Averill handed it over silently, making sure not to get close enough for him to grab her, then turned to start across the room, pausing abruptly when she saw her husband filling the doorway ahead.

“H-husband,” she said nervously. “I-I w-was j-just—”

“Come here,” Kade interrupted gruffly.

Averill hesitated, but then hurried forward. The moment she stopped before him, he took her arm and turned to drag her from the room. He didn’t bother to close the door behind them but simply led her up the hall to their own room and urged her inside.

Averill bit her lip worriedly as she turned to face him. She was expecting him to give her hell for going against his order to stay away from his brother and father. Instead, he shocked her by barking, “What did ye put in it?”

Averill’s eyes widened in horror as she realized he must have seen her in the hall.

Licking her lips, she stuttered. “I-I w-was—”

“Doona start stammering to try to soften me up,” Kade said firmly, and she gaped at him with amazement.

“I d-do n-not—” she began.

“Wife,” he snapped.

She sighed, then got out anxiously, “A t-tincture t-to make them s-sick and s-stop th-them w-wanting to drink.”

His eyes widened incredulously. “Ye’ve been the one making them sick, no’ the whiskey?”

“Aye,” she admitted shamefaced, and waited for him to explode, and he did, but not with anger as she’d expected, but laughter.

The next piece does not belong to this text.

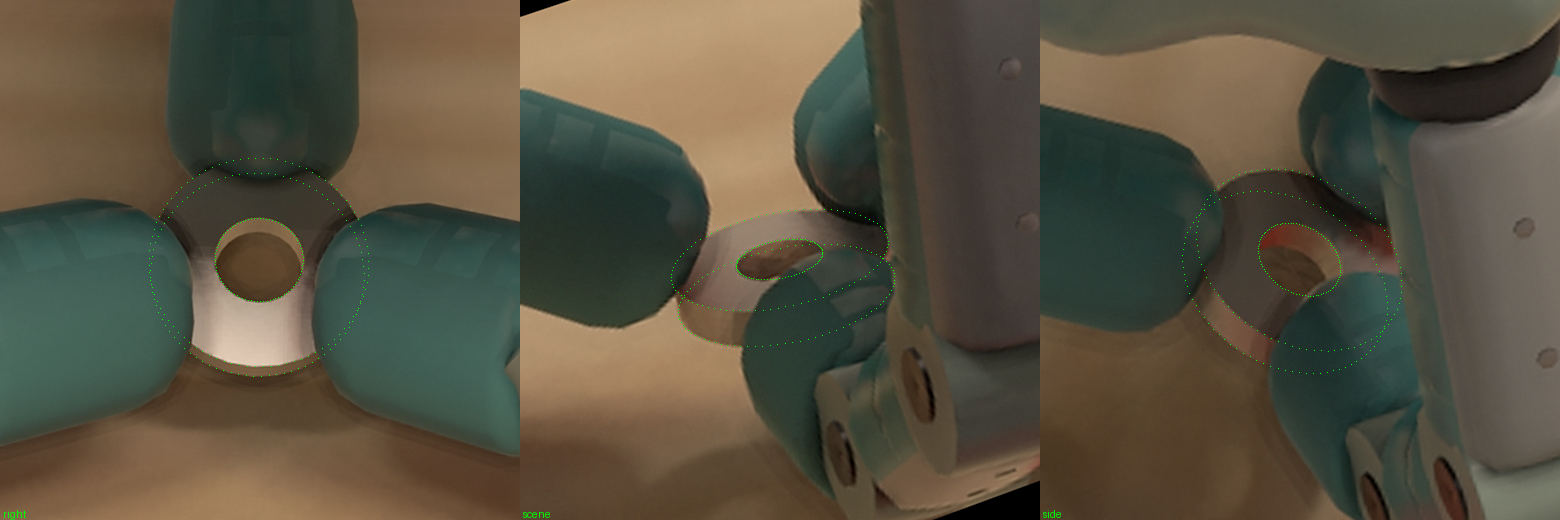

“Why ye clever little wench,” Kade said with admiration as his laughter faded.

Averill eyed him with uncertainty. “You are not angry?”

“Nay. I’m verra grateful. Gawain has no’ drank in days and is becomin’ the man he was meant to be. And it certainly made things easier with me da. He’s sure he’s dying and handin’ over the title without a drunken argument,” he pointed out, then added, “And he’s still had naught to drink o’ the whiskey ye left him by the time I recalled I should gi’e ye hell fer ignorin’ me orders, so I followed to see ye dosing Brodie’s whiskey.”

Averill grimaced, but cautioned, “I suspect Gawain would have stopped on his own once he knew you were here. I do not think he drank as
heavily or for the same reasons as your father and brother did. As for your father and Brodie, your father may slip again and drink the whiskey I left, and Brodie is well in the whiskey’s clutches and still asking for it.”

Kade shrugged. “If they drink, they drink. But if they’re sick every time they do, they’ll soon stop.”

“Aye, well, I am all out of the tincture and am not sure I can find the weed I used to make it around here,” Averill admitted regretfully.

Kade frowned at this news. “Where does it grow?”

“In damp areas,” she said.

He considered the problem, then nodded. “Mayhap ’twill be by the river. We will take a ride out this afternoon.”

“Nay,” she said at once, shoulders stiffening in preparation for a battle. He had won the argument about getting up that morning, but Averill was determined he would not win this one. “You are not going outside the bailey. I will ride out with Will and a couple of his men, but I will not have you injured again. You are only just starting to recover from your wound.”

Kade shrugged that worry away. “’Twill be fine. We will take the soldiers.”


You
may take the soldiers,” she said grimly. “But I am not going through another day like that one, thank you very much. You may find the weed on your own are you so determined to go.”

He frowned. “But I doona ken what weed it is.”

“Then stay here and let me go out with the men to find it,” Averill bartered.